Saturday, October 29, 2011

Regaurding Anne Frank

We've been talking a good deal about Anne Frank as of lately. This sparked up primarily because my good friend, Josh has just read her diary. A lot of discussion about personality type and perspective came up as it often does. We all have been talking about what an amazing and beautiful young mind she was and how wise beyond her years she was. It's really astonishing and I have to say though, that in reading the things she has written down, it really takes me back quite a bit to feel her heart so strongly through her writing... And honestly, I understand her quite a good deal. By this, I by no means am comparing the life I live as a server at a restaurant who lives in a house surrounded with people whom I love greatly and who I believe at the very least find me tolerable to her life and the tragedy and horror that surrounded it. Rather, I mean her outlook is firstly inspiring and second something I find myself thinking quite a substantial amount of time.

One of the things I catch myself saying, thinking, and feeling is my desire to feel heard and understood. And anyone who knows me would probably find that somewhat stupid considering that I stand up for what I believe, speak my mind and can even be quite challenging and correcting (Not all together a "Good" thing). But in the midst of my quest for what is right, I feel very much and very often that my thoughts do not get through. In my attempts to do what is right, I fear my deep desire to do what is right and to care for and love others gets overseen. In my strict and blunt defense, I do not feel that it is seen how much I just want to make everyone happy and safe. Behind my strength, softness. Behind my smile, pain. Behind my will to fight, loneliness. Behind my standing firm, my hurt and sadness.

And in all of the things I have read and with all the things I admire in Anne Frank, over her wit and intelligence, wisdom and insight, what has stuck out to me most are the things I thought as a child. Often. About never knowing when your parents wanting you to be serious or to joke (To this day, I still feel like I always guess that wrong.) How she longed to have authentic friendships and to be authentic with people; to be honest. Her notice of the need for love and for joy. (I think that provided people would ask and listen to me more, they would find that this is one of the strongest of my desires. To have fun and to love and be free). That she refused to back off of her standards, despite how unrealistic they may seem. And perhaps most of all.... Her strong belief that people had good in them. The idea that you should not give up on people.
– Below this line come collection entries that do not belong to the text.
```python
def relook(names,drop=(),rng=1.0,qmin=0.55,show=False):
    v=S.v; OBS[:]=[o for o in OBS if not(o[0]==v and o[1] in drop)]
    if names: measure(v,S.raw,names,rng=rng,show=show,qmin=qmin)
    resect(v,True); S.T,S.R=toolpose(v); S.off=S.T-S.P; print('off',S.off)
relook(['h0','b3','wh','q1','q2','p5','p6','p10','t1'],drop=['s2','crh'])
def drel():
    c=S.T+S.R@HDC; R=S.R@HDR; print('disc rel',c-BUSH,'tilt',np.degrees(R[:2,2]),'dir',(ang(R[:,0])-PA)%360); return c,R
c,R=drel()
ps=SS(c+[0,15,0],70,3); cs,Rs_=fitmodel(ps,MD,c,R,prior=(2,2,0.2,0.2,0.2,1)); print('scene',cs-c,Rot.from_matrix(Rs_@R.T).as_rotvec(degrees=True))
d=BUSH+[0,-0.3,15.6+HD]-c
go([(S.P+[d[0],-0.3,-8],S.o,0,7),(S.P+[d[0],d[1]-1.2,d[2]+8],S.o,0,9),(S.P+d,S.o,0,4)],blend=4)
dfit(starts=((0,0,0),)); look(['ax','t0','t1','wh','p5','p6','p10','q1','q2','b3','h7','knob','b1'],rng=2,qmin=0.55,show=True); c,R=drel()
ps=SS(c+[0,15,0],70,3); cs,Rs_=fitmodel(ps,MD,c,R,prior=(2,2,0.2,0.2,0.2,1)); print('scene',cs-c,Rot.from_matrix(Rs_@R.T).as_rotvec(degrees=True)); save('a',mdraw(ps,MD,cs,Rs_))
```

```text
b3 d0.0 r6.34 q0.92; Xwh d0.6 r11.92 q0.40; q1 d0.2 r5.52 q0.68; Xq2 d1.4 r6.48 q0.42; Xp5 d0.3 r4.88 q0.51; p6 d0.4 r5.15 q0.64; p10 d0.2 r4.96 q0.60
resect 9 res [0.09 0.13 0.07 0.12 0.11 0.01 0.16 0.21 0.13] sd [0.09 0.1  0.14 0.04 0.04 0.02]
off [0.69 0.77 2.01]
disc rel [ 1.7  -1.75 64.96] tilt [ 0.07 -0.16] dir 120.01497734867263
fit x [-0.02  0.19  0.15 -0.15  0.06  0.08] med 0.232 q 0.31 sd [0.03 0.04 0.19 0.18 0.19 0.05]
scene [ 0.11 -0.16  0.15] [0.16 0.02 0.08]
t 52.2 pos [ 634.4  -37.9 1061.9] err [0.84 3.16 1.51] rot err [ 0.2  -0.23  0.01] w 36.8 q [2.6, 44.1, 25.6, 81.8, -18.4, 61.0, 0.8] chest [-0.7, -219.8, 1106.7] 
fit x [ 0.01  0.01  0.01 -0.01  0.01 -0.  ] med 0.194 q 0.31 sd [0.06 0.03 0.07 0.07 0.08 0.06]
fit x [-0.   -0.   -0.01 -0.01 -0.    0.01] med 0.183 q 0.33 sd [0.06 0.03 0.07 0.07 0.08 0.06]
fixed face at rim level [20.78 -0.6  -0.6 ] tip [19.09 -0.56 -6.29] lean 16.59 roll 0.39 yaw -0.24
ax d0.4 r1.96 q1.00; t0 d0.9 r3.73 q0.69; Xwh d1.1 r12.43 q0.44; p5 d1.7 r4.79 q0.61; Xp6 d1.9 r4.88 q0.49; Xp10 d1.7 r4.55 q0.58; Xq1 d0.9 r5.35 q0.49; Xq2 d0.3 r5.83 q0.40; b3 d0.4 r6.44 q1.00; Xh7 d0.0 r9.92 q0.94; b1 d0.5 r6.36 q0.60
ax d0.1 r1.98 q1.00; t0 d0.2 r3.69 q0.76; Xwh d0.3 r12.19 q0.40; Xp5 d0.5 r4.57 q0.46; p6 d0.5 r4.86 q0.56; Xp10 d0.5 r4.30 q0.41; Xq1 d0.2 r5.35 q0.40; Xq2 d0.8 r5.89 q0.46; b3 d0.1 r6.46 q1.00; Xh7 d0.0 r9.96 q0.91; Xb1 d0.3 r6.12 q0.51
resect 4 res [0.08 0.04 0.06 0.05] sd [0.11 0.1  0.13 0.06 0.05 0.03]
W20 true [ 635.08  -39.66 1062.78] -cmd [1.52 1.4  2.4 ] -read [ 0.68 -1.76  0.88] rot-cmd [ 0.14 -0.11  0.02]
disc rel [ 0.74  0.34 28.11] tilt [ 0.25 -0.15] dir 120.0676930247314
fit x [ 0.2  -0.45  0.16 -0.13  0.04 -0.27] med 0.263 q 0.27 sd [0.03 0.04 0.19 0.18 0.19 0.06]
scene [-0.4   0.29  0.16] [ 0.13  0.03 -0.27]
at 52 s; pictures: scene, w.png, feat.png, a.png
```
This is quite rushed, because my laptop is dying... But I just want to scream sometimes I feel so much and so little can really show in my day to day life. So this is me saying, I understand the want you think, Anne Frank. And for anyone who understands how I think, I've got your back. You're not crazy, and if you are you are most certainly not alone. And for anyone who knows someone like me. You would be surprised what you'd learn if you'd get down to the heart and reason of things.

God bless. Good night.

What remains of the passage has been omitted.